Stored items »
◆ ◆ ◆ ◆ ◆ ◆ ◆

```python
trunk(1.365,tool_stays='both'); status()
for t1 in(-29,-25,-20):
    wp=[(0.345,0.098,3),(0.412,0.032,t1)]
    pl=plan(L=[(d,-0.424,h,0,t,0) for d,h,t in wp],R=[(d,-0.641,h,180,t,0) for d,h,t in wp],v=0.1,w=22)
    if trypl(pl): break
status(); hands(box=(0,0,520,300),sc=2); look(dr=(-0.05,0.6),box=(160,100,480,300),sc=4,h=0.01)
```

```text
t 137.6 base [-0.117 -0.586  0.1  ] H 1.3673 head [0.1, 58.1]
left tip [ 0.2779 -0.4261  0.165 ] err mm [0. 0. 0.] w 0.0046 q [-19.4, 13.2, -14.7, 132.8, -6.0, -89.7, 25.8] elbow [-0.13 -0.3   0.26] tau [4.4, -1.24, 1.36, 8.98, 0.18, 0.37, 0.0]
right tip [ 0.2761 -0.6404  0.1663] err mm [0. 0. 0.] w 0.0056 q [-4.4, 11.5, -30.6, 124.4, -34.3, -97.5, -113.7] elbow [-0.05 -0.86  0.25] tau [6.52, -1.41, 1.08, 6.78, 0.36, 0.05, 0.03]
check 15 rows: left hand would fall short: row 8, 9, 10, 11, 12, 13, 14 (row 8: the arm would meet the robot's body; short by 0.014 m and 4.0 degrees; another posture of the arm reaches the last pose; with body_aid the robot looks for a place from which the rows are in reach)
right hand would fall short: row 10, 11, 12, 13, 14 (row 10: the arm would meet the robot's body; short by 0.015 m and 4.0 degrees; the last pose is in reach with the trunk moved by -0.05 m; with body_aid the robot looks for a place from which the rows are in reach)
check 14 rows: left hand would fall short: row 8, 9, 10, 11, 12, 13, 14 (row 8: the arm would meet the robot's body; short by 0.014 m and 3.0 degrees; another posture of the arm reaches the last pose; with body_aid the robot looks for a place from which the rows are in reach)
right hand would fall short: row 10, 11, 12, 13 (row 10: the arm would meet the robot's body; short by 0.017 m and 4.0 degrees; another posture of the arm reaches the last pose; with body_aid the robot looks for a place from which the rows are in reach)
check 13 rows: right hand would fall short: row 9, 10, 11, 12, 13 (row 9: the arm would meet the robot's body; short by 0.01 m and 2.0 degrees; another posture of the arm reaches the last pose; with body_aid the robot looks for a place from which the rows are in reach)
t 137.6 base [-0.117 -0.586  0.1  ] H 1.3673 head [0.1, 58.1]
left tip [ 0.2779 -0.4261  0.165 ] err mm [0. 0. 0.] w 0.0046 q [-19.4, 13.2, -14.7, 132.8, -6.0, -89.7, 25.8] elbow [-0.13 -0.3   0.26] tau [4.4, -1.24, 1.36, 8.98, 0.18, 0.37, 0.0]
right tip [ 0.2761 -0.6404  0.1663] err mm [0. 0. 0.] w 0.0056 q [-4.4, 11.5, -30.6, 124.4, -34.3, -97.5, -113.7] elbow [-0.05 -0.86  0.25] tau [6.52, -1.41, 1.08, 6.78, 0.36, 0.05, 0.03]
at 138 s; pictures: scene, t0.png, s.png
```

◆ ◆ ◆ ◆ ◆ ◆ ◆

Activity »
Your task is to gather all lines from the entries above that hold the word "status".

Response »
trunk(1.365,tool_stays='both'); status()
status(); hands(box=(0,0,520,300),sc=2); look(dr=(-0.05,0.6),box=(160,100,480,300),sc=4,h=0.01)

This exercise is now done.